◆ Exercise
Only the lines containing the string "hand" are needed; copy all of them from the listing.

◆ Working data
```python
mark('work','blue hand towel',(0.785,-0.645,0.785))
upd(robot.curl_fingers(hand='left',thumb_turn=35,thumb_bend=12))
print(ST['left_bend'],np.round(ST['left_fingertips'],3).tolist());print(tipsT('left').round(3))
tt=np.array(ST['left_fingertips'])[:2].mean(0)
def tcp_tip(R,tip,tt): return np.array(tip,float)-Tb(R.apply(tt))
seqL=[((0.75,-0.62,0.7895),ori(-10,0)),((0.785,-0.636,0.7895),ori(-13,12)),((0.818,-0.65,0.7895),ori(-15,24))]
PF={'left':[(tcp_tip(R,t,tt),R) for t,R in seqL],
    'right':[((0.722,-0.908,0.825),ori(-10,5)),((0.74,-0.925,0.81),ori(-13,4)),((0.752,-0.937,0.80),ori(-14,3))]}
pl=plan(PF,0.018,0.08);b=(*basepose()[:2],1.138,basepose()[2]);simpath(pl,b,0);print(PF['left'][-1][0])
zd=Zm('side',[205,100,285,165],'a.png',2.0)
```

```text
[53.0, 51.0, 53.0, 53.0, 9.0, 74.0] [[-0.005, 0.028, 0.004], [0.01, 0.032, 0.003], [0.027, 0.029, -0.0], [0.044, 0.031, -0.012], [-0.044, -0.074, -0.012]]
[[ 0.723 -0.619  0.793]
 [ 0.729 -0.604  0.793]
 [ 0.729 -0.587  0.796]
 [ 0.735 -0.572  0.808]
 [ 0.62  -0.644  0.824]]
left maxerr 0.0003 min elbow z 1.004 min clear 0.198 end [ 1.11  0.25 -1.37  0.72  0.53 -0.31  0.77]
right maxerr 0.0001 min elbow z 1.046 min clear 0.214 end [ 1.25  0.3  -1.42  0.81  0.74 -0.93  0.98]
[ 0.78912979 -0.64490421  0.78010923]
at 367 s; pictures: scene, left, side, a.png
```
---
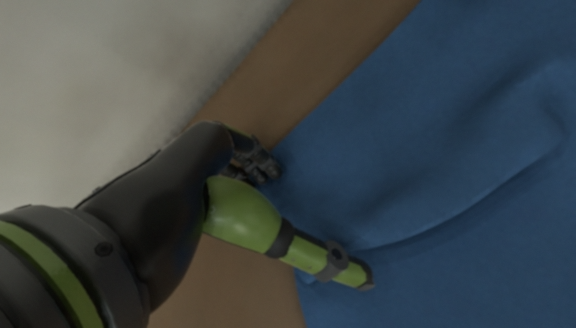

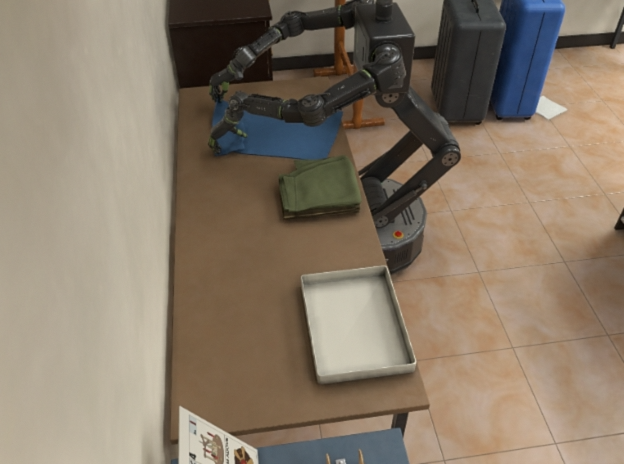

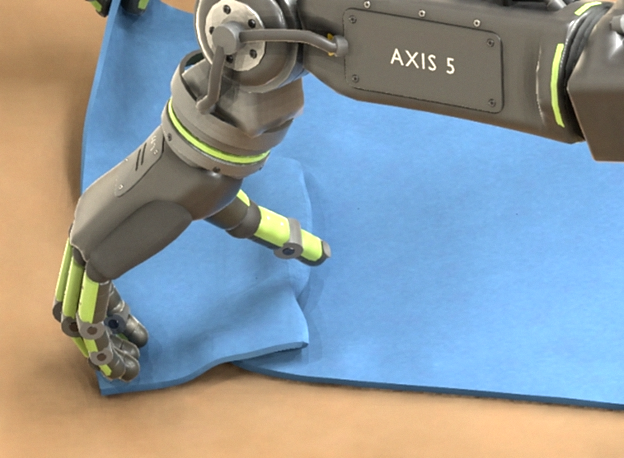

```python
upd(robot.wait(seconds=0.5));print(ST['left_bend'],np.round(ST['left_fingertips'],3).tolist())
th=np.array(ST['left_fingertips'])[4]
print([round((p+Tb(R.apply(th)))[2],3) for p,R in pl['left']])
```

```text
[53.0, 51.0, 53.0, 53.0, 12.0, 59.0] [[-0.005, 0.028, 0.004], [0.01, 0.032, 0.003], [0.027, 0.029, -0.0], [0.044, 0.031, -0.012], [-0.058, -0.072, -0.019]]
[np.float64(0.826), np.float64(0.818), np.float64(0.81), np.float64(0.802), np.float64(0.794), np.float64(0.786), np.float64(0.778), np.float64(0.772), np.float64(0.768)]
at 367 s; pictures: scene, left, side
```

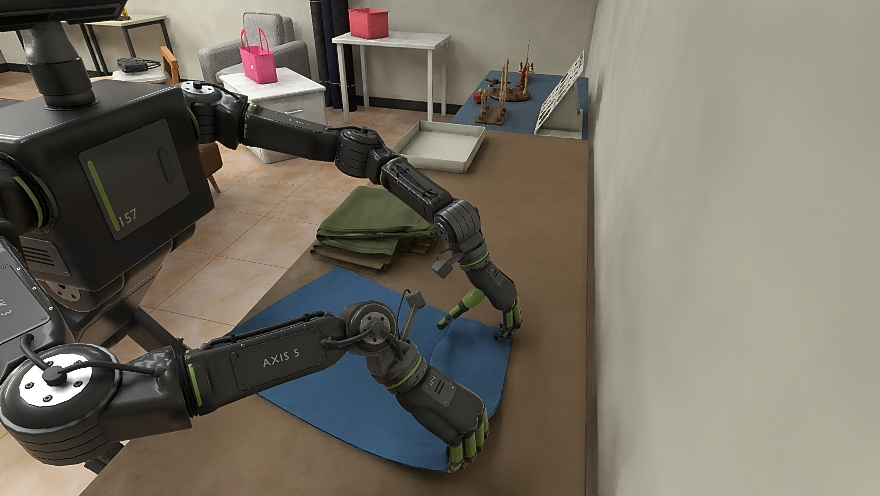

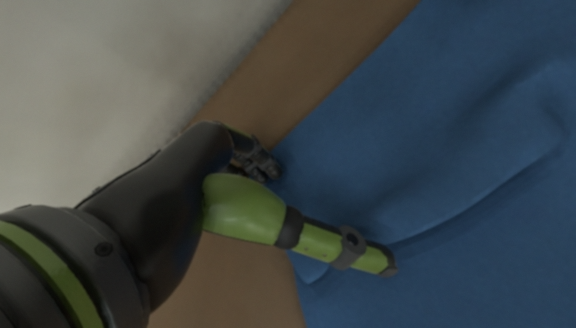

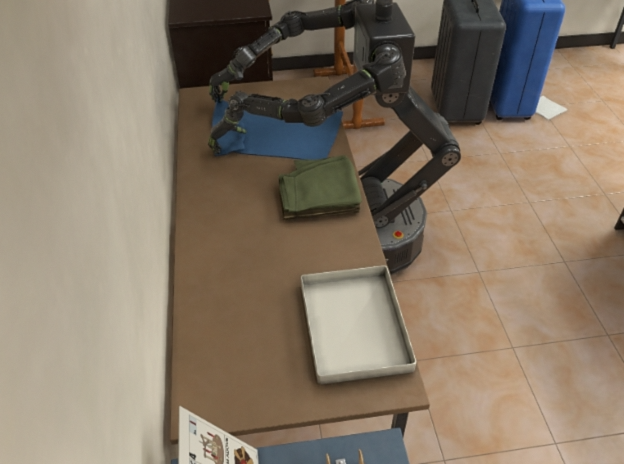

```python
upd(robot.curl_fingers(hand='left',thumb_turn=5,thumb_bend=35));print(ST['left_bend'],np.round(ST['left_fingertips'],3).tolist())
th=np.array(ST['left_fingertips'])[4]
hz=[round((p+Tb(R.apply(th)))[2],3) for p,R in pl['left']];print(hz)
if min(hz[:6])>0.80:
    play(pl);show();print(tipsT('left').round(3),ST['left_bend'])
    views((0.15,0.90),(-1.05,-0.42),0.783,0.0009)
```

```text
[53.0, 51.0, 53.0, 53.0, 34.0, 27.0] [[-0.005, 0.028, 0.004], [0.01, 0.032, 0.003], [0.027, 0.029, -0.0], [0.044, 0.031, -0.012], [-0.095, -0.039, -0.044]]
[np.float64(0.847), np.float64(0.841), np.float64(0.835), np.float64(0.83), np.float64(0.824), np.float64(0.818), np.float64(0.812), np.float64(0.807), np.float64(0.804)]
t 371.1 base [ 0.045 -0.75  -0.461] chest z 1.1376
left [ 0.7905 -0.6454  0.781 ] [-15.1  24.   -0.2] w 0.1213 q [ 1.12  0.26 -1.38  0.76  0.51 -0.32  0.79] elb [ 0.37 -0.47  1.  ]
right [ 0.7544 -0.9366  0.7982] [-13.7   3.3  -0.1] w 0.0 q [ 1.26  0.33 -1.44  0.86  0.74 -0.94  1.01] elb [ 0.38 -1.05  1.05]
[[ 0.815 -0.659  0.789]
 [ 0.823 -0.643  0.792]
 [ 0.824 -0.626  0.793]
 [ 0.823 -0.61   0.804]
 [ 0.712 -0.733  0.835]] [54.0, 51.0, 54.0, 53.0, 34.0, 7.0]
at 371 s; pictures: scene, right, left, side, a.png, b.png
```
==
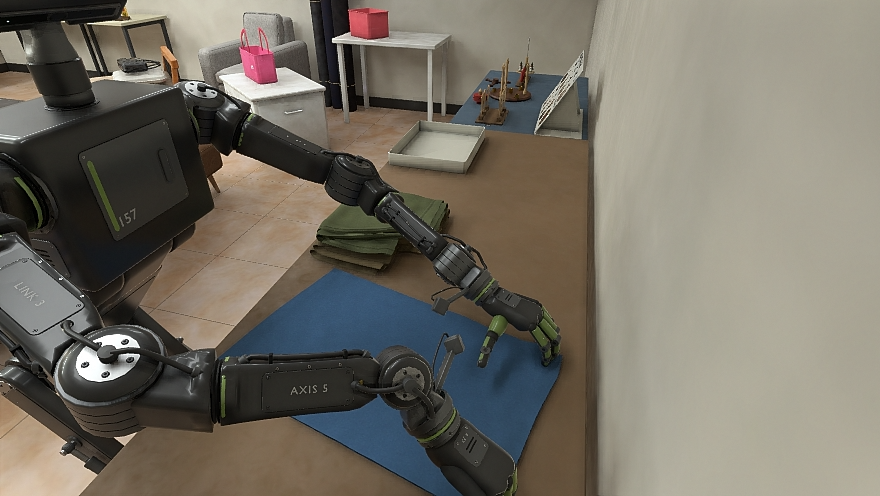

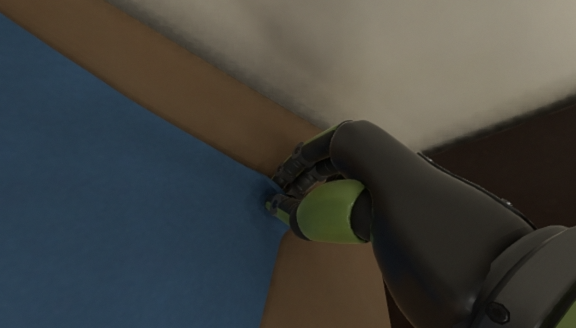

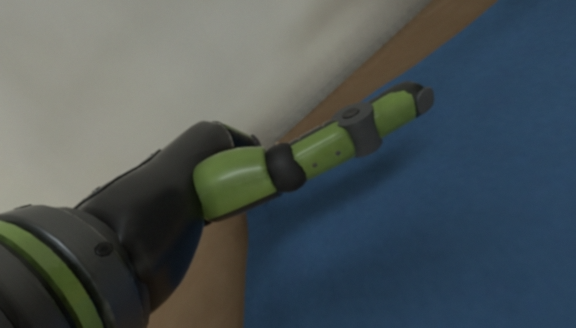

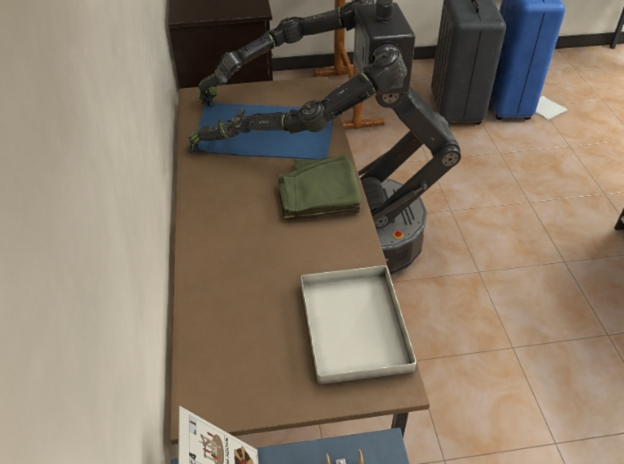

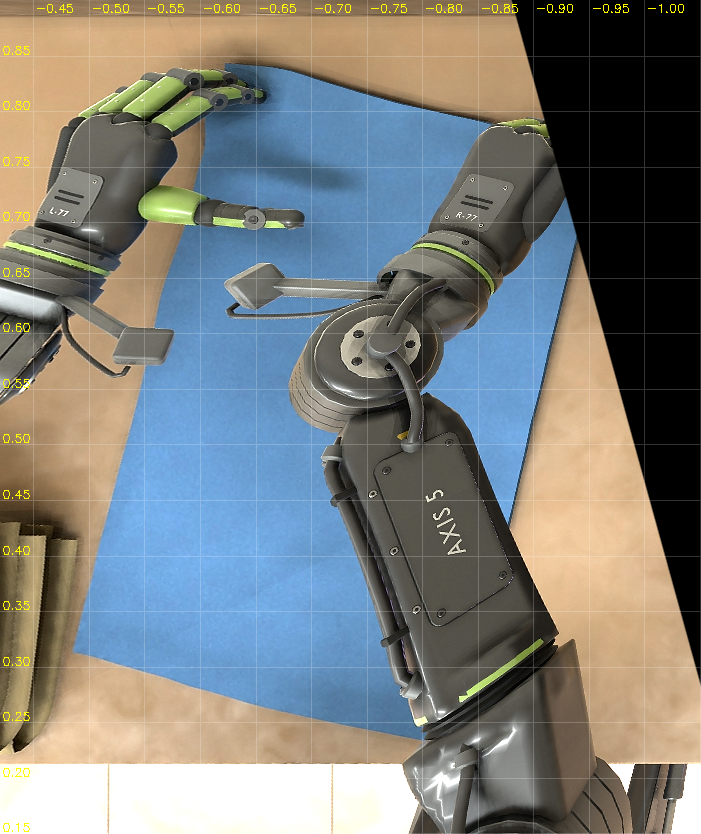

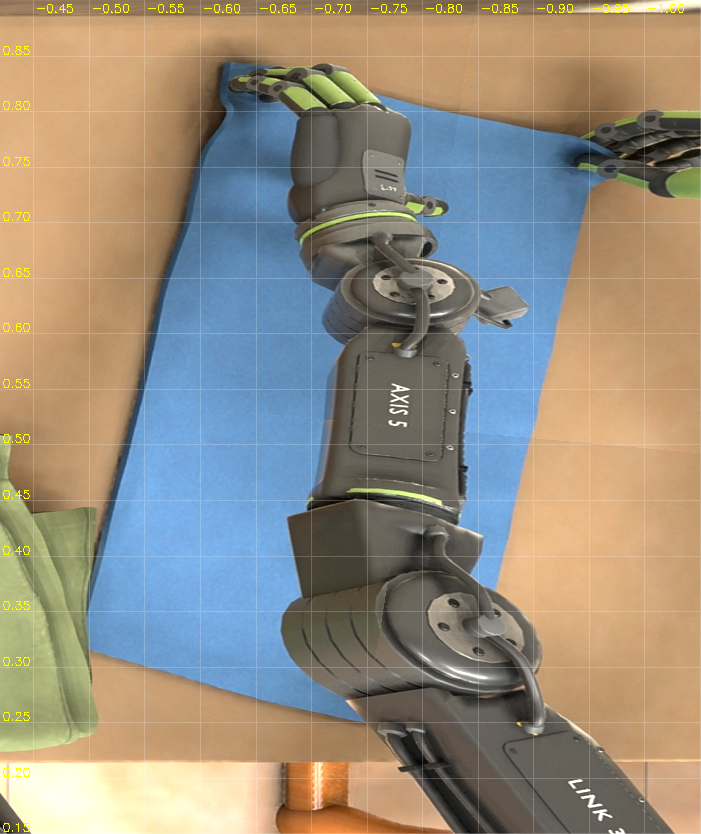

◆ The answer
mark('work','blue hand towel',(0.785,-0.645,0.785))
upd(robot.curl_fingers(hand='left',thumb_turn=35,thumb_bend=12))
upd(robot.curl_fingers(hand='left',thumb_turn=5,thumb_bend=35));print(ST['left_bend'],np.round(ST['left_fingertips'],3).tolist())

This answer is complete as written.